Knowing how one will manipulate their data once they are in the computer can open up new possibilities for flexible data recording and entry.
For example, instead of a confusing datasheet with many blanks, consider writing a number of observations on a single line of the datasheet, which can be entered as a character string with observations separated by punctuation like a comma.
With unnest()
and summarize()
, it doesn’t matter how many observations are actually recorded; like length()
, this workflow is flexible and allows for more intuitively-organized datasheets.
Consolidate into one object
Now, we join the two data sets on the SampleID
column:
full_join(man_tbl,
spp_tbl,
by="SampleID")
## # A tibble: 24 x 48
## SampleID PastureName BurnSeason BareSoil Callvulg Empenigr Rhodtome Vaccmyrt
## <chr> <chr> <chr> <dbl> <dbl> <dbl> <dbl> <dbl>
## 1 1.1.1 North Spring 43.2 0.55 11.1 0 0
## 2 1.1.2 North Spring 29.5 24.1 1.9 0.07 0.22
## 3 1.1.3 North Spring 18.7 0 5.3 0 0
## 4 1.1.4 North Spring 8.47 0 0.13 0 0
## 5 1.1.5 North Spring 5.43 0.3 5.75 0 0
## 6 1.1.6 North Spring 3.63 0.03 3.65 0 0
## 7 1.1.7 North Spring 21.4 3.4 0.63 0 0
## 8 1.1.8 North Spring 6.40 2.37 0.67 0 0
## 9 1.3.1 North Fall 0.0367 0.05 9.3 0 0
## 10 1.3.2 North Fall 5.66 0 3.47 0 0.25
## # … with 14 more rows, and 40 more variables: Vaccviti <dbl>, Pinusylv <dbl>,
## # Descflex <dbl>, Betupube <dbl>, Vacculig <dbl>, Diphcomp <dbl>,
## # Dicrsp <dbl>, Dicrfusc <dbl>, Dicrpoly <dbl>, Hylosple <dbl>,
## # Pleuschr <dbl>, Polypili <dbl>, Polyjuni <dbl>, Polycomm <dbl>,
## # Pohlnuta <dbl>, Ptilcili <dbl>, Barbhatc <dbl>, Cladarbu <dbl>,
## # Cladrang <dbl>, Cladstel <dbl>, Cladunci <dbl>, Cladcocc <dbl>,
## # Cladcorn <dbl>, Cladgrac <dbl>, Cladfimb <dbl>, Cladcris <dbl>,
## # Cladchlo <dbl>, Cladbotr <dbl>, Cladamau <dbl>, Cladsp <dbl>,
## # Cetreric <dbl>, Cetrisla <dbl>, Flavniva <dbl>, Nepharct <dbl>,
## # Stersp <dbl>, Peltapht <dbl>, Icmaeric <dbl>, Cladcerv <dbl>,
## # Claddefo <dbl>, Cladphyl <dbl>
Now that the data are in the same format, fit to the same number of observations per sample point, and combined, we can easily plot a variable from one sheet in the original Excel file by data from another sheet:
full_join(man_tbl,
spp_tbl,
"SampleID") %>%
mutate(GroundCover = 100 - BareSoil) %>%
filter(BurnSeason != "Fall") %>%
ggplot(aes(x = GroundCover,
y = Empenigr)) +
theme_bw(16) +
geom_smooth(method = "lm", se = F) +
geom_point(size=3) +
facet_wrap(~BurnSeason,
scales = "free_x") +
labs(x = "Soil coverage (%)",
y = "Empetrum nigrum",
title = "E. nigrum abundance by ground cover & burn season")

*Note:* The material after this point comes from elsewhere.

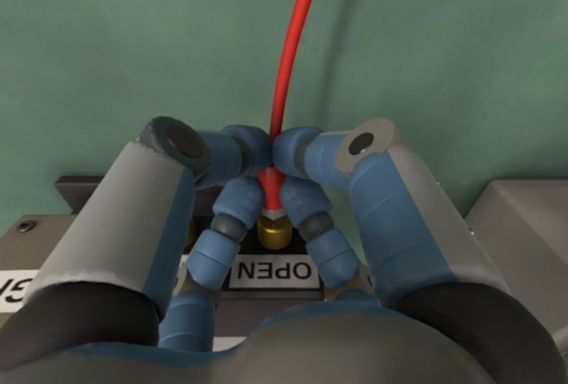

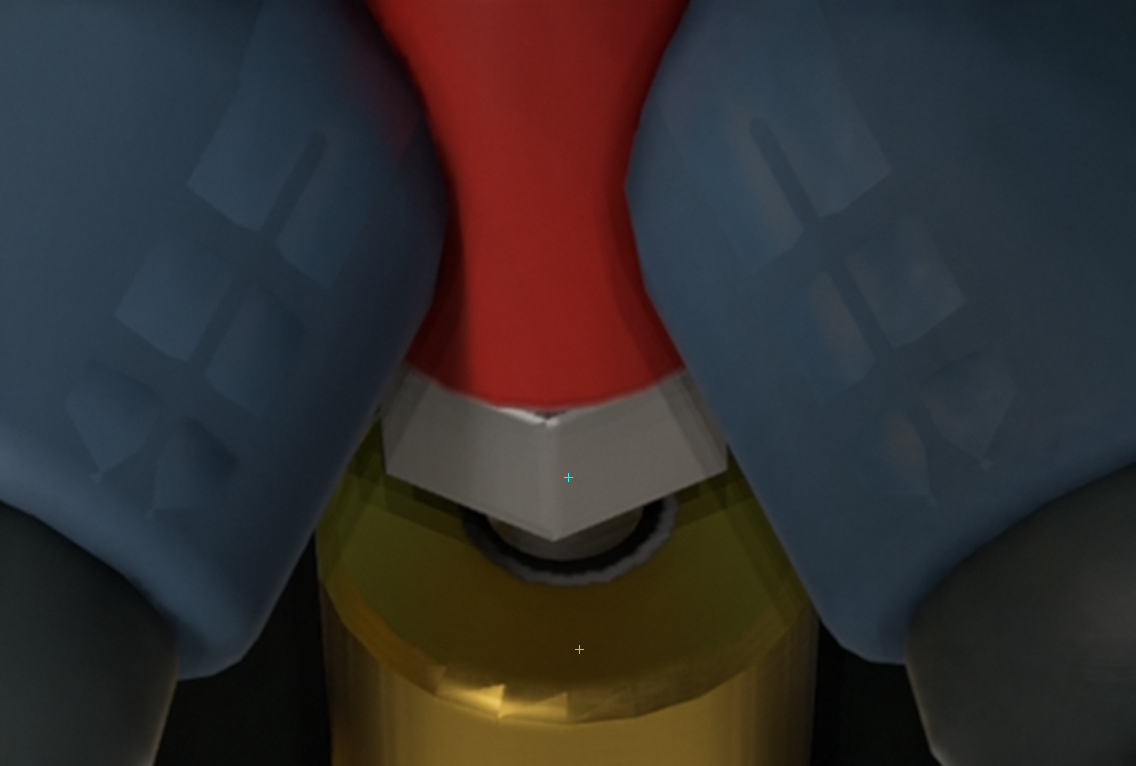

Pay close attention to that chunk. It includes several shortcuts facilitated by tidyverse:
- Note how the
join
can pour right into a pipe and down into a call toggplot()

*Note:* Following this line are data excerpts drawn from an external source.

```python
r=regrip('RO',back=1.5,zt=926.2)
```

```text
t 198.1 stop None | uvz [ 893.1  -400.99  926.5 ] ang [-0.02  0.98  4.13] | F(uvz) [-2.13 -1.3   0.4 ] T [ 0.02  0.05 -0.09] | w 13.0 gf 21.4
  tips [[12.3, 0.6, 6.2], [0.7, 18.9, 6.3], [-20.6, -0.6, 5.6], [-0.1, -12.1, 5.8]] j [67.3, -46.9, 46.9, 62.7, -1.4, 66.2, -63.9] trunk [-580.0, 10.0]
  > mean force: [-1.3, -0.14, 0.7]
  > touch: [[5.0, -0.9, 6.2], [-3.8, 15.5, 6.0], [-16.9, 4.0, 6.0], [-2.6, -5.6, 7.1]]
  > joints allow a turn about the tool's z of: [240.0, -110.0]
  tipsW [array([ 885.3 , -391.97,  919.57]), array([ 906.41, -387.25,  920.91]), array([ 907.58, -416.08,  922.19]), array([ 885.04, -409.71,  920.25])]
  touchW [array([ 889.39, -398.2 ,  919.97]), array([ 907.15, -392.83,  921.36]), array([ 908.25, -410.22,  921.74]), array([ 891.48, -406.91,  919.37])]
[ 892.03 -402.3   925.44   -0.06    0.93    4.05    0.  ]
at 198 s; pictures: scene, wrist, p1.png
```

. - Notice also how we use
mutate()
to make the bare soil more intuitive. For example, we might be more interested in how ground cover affects a species and simply use bare ground exposure as a proxy for ground cover, in which case we’d be more interested in plotting the inverse of the data at hand.